Let's consider this tiny C program.
What do you think it will print?
If you guessed zero you would be right.
Consider the right-hand side of this line.
i has the value 5 and j has the value 10 so you *might* think that i divided by j
has the value one half [reveal double half = 0.5]
so that when this value is assigned to the integer variable k,
the fractional part is truncated leaving the value of 0 in k.
That would produce the correct 0 output, but that's NOT what's going on.
Instead of assigning i divided by j to an integer variable k, let's assign it to
a double variable d.
Now what are you expecting to be printed?
Hmmm -- was that what you were expecting? Let's break it down carefully.
On the right-hand side of this line
integer i is divided by integer j and the result of that expression has a value
*and a type*. The important rule here is that the type of the result of an
expression depends on the operator (in this case the slash for division) and the *type*
of the operands (in this case both integers.) In C, when we perform division on two
integers the type of the result is integer.

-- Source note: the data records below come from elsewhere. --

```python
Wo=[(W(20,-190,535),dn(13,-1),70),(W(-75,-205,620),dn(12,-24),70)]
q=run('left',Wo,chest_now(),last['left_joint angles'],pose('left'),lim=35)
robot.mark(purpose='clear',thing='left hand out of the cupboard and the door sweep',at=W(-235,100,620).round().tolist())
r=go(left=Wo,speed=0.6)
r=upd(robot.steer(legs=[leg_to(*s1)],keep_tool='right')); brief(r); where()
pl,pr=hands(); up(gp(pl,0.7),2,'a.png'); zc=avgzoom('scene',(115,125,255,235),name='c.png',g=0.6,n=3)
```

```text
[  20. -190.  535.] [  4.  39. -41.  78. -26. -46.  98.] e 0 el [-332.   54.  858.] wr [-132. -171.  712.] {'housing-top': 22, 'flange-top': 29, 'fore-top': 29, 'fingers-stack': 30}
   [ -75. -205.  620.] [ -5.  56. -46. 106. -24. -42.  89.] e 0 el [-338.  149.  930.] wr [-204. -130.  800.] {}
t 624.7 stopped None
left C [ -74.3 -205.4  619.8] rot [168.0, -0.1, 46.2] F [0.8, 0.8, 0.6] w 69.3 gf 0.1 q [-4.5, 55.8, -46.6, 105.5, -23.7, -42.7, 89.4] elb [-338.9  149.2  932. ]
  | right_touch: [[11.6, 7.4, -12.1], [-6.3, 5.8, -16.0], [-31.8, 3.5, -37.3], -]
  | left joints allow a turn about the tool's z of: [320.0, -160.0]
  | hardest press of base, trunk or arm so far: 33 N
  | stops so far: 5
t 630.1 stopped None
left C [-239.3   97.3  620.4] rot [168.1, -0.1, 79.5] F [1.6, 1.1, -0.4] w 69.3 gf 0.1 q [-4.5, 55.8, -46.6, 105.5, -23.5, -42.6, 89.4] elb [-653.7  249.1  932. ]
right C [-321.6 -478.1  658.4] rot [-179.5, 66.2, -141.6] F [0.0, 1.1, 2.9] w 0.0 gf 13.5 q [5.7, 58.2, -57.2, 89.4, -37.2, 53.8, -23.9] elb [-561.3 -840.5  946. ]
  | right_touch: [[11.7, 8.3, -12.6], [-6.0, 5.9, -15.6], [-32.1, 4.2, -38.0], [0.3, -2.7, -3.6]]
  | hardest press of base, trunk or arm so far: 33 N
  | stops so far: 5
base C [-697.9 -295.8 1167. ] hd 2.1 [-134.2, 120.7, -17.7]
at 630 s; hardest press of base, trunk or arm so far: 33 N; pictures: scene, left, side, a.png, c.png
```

I'll say that again because it is bound to
trip you up at some point in your C-programming career. When you divide an integer
by an integer, the type of the result is integer ... and this doesn't depend at all
on the specific values you're dividing or the variable you're storing into.
So in our program the result of dividing the integer 5 by the integer 10 is the integer 0 --
NOT the floating point value 0.5. So in this line, the double variable d is being assigned
the integer value 0.
So how could we get a floating point result from dividing two integers? Surely we
are going to need this regularly in our programs.
Well suppose we changed one of the operands in our division (either the numerator or
the denominator) to be a double. Let's pick the numerator but either would work fine.
Now we see that k remains 0 while d now has the value 0.5. The type of the result of
dividing a double by an integer is a double -- but as we speculated earlier, if you don't have
the correct value to store it in, it won't matter.
But this solution isn't going to work for us all the time. Maybe we have other good
reasons for wanting i to be an integer. Perhaps it represents something that can't
have a fractional value. It would be bad practice to use a double for i just so that
we could later divide and get a double result. Let's put i back to what it should be.
Instead we can tell the compiler to convert i to a double within this
expression before doing the division operation. Let's copy the lines so you can see both versions.
We put the type name (double) in parenthesis before i
is referred to as "casting" i to a double. It doesn't change i's representation
in memory but uses the double representation while evaluating the rhs expression.
Let's run our code. We see that (double) i -- that's like 5.0 divided by integer j
(10) gives us a double result 0.5 and then when we assign that to d, we keep the
fractional piece.
In summary, when you're doing arithmetic, you need to consider both (1) the location where
the result will be stored as well as (2) the type of the expression being
computed
If you want the result of an arithmetic expression
to be of a different type than the values used to compute it, you'll need to add a cast.